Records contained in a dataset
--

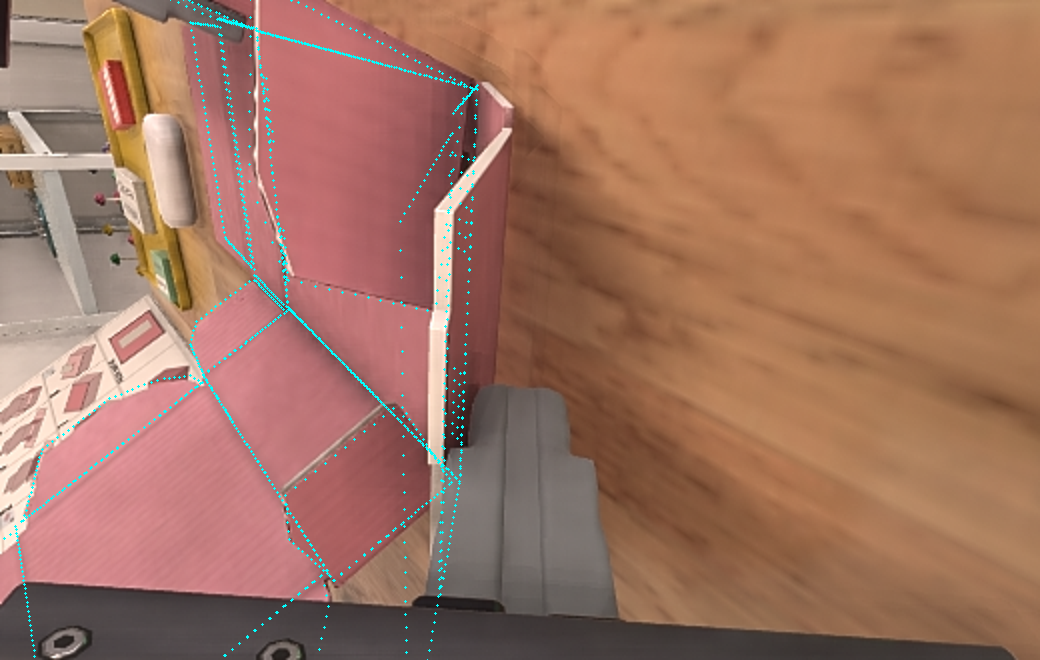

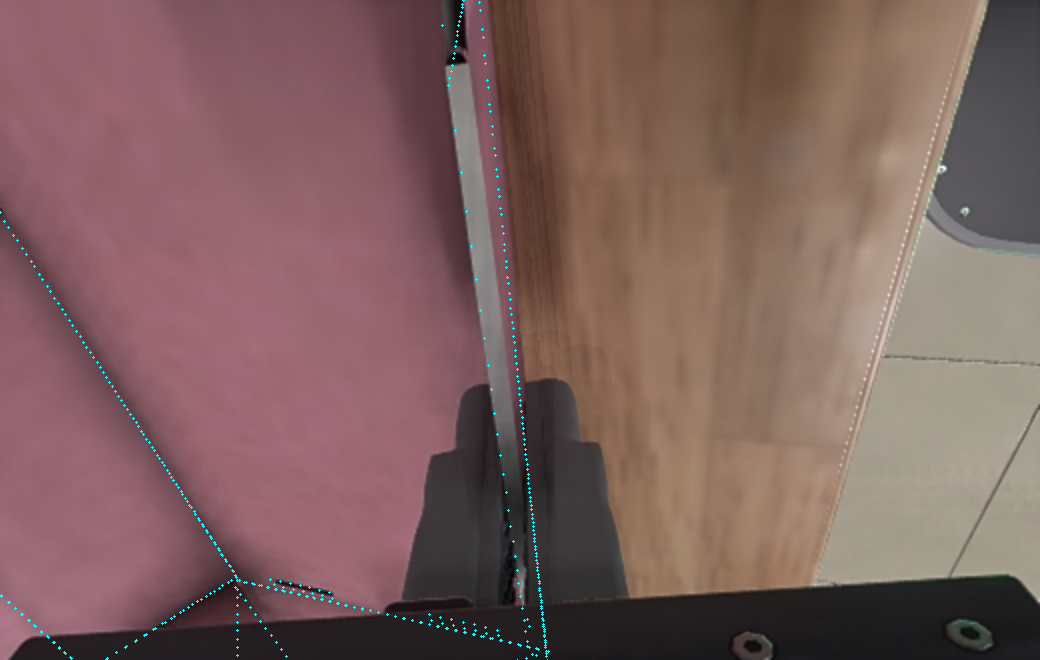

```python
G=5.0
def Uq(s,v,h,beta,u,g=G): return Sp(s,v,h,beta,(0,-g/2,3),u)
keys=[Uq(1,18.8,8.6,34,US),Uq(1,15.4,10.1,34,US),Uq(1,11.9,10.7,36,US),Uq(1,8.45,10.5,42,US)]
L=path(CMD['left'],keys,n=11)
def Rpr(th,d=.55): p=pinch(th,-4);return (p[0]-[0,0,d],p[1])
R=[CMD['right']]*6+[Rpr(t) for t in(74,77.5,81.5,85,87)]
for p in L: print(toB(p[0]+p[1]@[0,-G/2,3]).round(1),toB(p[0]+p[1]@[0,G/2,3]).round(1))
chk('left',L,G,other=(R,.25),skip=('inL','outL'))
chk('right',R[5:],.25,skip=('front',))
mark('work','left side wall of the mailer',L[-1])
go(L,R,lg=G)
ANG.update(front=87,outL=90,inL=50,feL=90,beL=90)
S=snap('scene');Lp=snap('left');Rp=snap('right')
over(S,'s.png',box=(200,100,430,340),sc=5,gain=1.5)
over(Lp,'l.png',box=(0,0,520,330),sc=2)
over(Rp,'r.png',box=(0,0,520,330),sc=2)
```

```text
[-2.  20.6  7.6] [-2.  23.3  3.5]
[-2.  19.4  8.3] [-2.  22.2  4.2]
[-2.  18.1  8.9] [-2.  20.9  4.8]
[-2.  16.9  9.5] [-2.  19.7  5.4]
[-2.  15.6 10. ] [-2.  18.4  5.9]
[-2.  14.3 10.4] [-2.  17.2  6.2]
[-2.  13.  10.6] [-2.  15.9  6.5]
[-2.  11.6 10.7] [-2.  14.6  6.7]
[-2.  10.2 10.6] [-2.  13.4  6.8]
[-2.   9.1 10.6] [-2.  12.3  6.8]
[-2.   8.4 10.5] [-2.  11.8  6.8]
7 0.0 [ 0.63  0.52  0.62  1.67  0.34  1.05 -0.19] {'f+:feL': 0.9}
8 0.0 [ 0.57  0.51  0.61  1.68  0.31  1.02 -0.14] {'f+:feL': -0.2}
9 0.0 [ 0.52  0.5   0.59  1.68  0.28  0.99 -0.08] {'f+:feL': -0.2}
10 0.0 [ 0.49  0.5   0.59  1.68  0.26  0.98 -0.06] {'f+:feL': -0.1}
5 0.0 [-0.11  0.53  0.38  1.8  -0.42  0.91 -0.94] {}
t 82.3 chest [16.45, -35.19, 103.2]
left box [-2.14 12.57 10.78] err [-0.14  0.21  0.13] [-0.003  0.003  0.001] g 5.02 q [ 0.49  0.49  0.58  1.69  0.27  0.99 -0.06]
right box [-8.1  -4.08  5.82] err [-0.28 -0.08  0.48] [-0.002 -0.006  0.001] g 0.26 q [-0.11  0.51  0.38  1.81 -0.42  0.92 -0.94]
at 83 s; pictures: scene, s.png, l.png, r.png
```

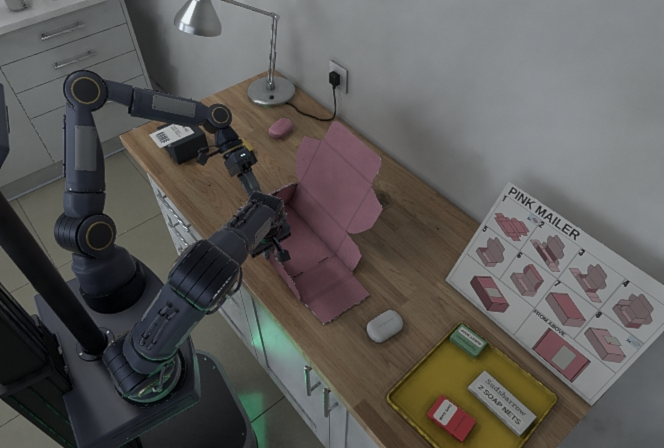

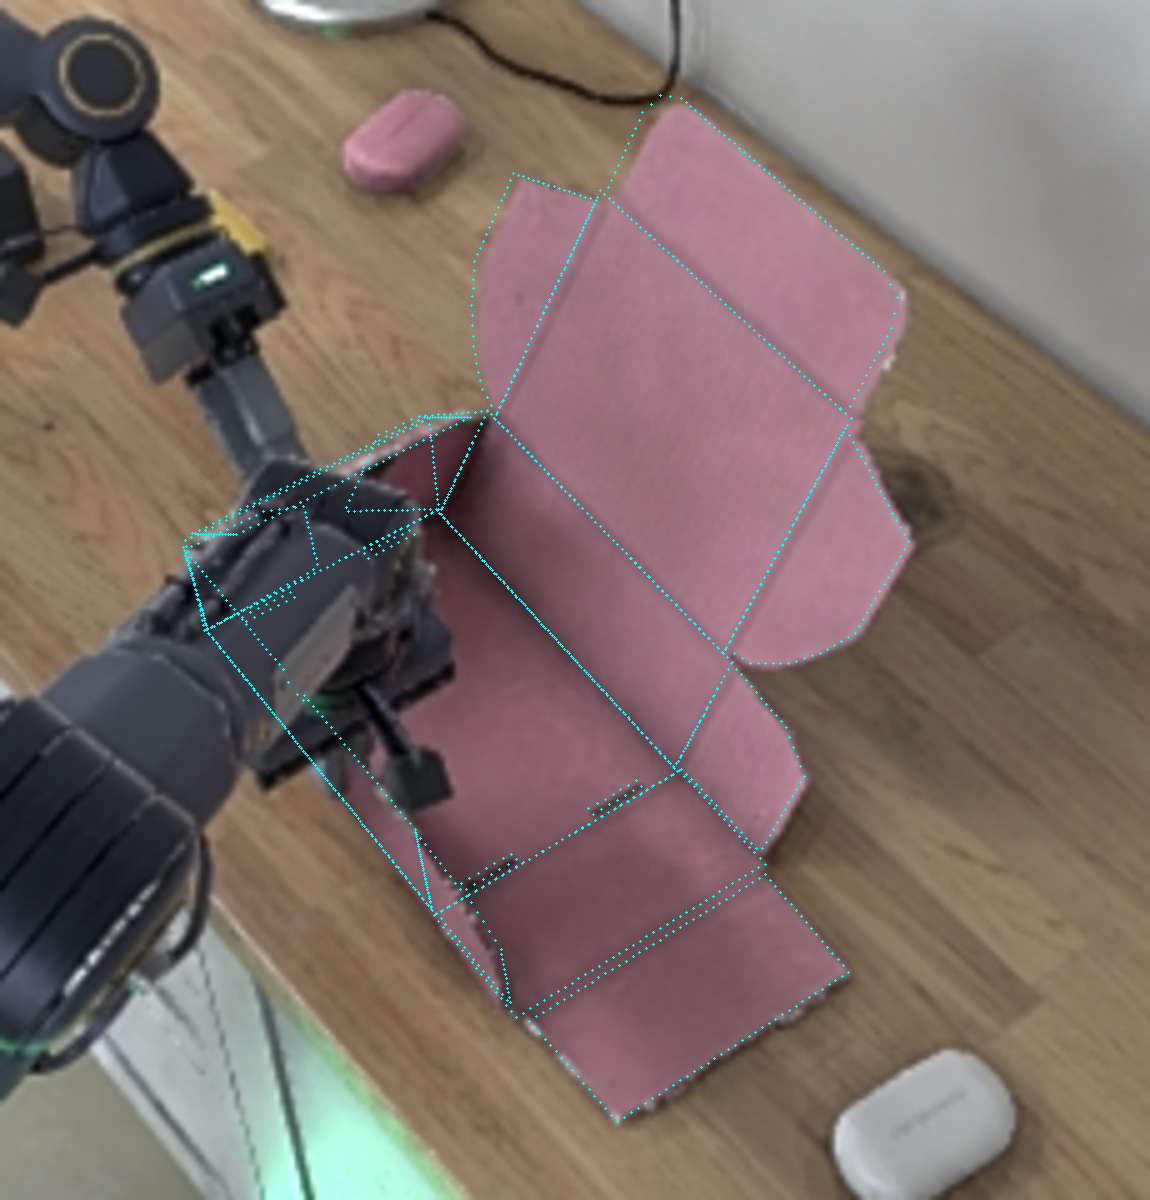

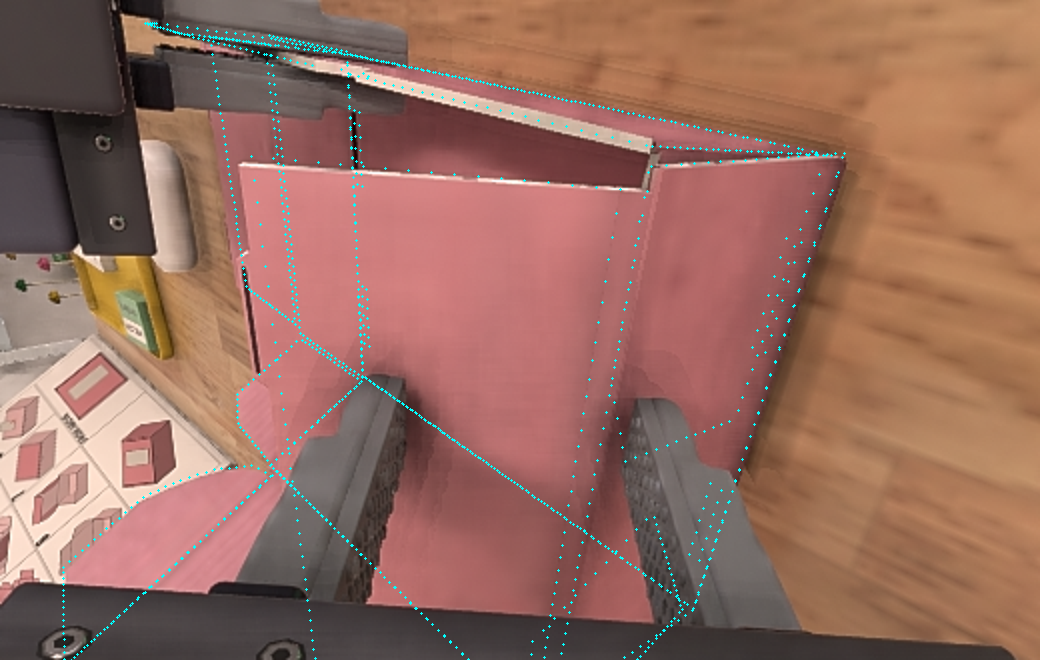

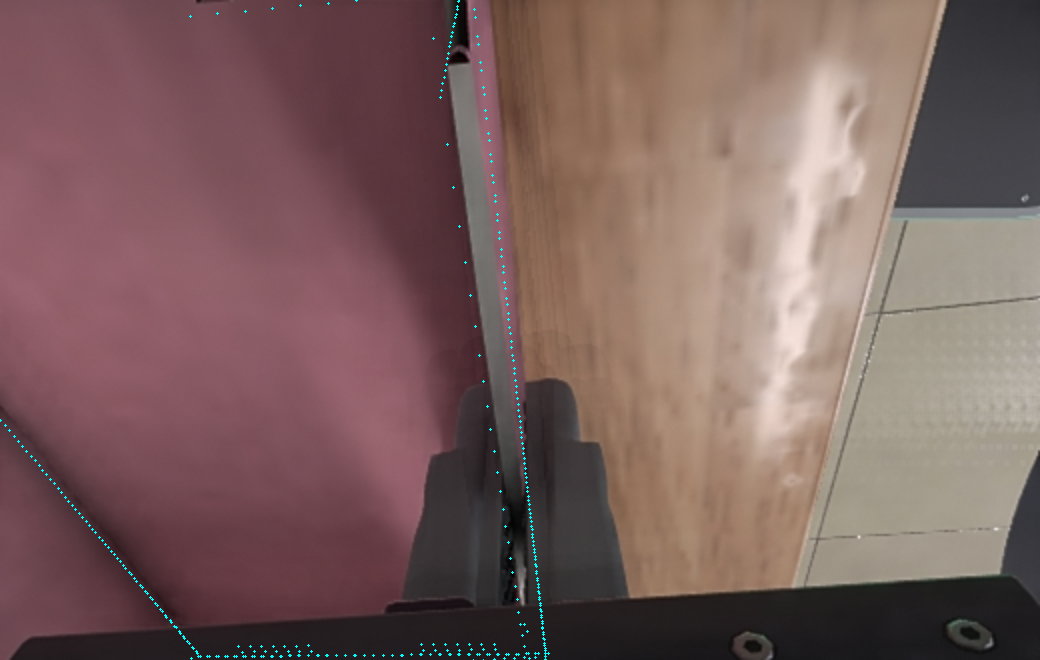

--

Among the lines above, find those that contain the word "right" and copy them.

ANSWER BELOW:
R=[CMD['right']]*6+[Rpr(t) for t in(74,77.5,81.5,85,87)]
chk('right',R[5:],.25,skip=('front',))
S=snap('scene');Lp=snap('left');Rp=snap('right')
right box [-8.1  -4.08  5.82] err [-0.28 -0.08  0.48] [-0.002 -0.006  0.001] g 0.26 q [-0.11  0.51  0.38  1.81 -0.42  0.92 -0.94]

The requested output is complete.